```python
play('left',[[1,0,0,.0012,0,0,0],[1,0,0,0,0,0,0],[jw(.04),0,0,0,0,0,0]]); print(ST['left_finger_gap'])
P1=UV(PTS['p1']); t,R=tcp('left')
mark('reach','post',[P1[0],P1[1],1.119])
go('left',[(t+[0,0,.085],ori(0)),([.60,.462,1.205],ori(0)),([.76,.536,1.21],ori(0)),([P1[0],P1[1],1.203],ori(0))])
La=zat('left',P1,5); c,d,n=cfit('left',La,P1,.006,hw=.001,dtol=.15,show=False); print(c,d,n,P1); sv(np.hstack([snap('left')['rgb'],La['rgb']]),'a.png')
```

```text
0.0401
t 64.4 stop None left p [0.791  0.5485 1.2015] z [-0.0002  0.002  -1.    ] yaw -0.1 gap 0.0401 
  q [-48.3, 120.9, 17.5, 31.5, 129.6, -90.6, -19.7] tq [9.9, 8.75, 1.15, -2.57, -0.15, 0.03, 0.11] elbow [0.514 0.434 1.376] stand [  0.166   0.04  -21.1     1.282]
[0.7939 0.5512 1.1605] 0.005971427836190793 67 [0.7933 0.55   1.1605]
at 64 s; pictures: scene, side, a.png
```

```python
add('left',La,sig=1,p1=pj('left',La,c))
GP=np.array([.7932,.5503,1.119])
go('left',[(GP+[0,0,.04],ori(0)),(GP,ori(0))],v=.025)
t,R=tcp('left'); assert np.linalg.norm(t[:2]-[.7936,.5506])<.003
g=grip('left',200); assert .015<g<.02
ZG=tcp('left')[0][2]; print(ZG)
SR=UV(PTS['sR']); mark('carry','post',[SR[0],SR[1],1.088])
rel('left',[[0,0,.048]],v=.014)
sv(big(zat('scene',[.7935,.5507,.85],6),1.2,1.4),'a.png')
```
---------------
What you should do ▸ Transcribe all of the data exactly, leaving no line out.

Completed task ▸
```python
play('left',[[1,0,0,.0012,0,0,0],[1,0,0,0,0,0,0],[jw(.04),0,0,0,0,0,0]]); print(ST['left_finger_gap'])
P1=UV(PTS['p1']); t,R=tcp('left')
mark('reach','post',[P1[0],P1[1],1.119])
go('left',[(t+[0,0,.085],ori(0)),([.60,.462,1.205],ori(0)),([.76,.536,1.21],ori(0)),([P1[0],P1[1],1.203],ori(0))])
La=zat('left',P1,5); c,d,n=cfit('left',La,P1,.006,hw=.001,dtol=.15,show=False); print(c,d,n,P1); sv(np.hstack([snap('left')['rgb'],La['rgb']]),'a.png')
```

```text
0.0401
t 64.4 stop None left p [0.791  0.5485 1.2015] z [-0.0002  0.002  -1.    ] yaw -0.1 gap 0.0401 
  q [-48.3, 120.9, 17.5, 31.5, 129.6, -90.6, -19.7] tq [9.9, 8.75, 1.15, -2.57, -0.15, 0.03, 0.11] elbow [0.514 0.434 1.376] stand [  0.166   0.04  -21.1     1.282]
[0.7939 0.5512 1.1605] 0.005971427836190793 67 [0.7933 0.55   1.1605]
at 64 s; pictures: scene, side, a.png
```

```python
add('left',La,sig=1,p1=pj('left',La,c))
GP=np.array([.7932,.5503,1.119])
go('left',[(GP+[0,0,.04],ori(0)),(GP,ori(0))],v=.025)
t,R=tcp('left'); assert np.linalg.norm(t[:2]-[.7936,.5506])<.003
g=grip('left',200); assert .015<g<.02
ZG=tcp('left')[0][2]; print(ZG)
SR=UV(PTS['sR']); mark('carry','post',[SR[0],SR[1],1.088])
rel('left',[[0,0,.048]],v=.014)
sv(big(zat('scene',[.7935,.5507,.85],6),1.2,1.4),'a.png')
```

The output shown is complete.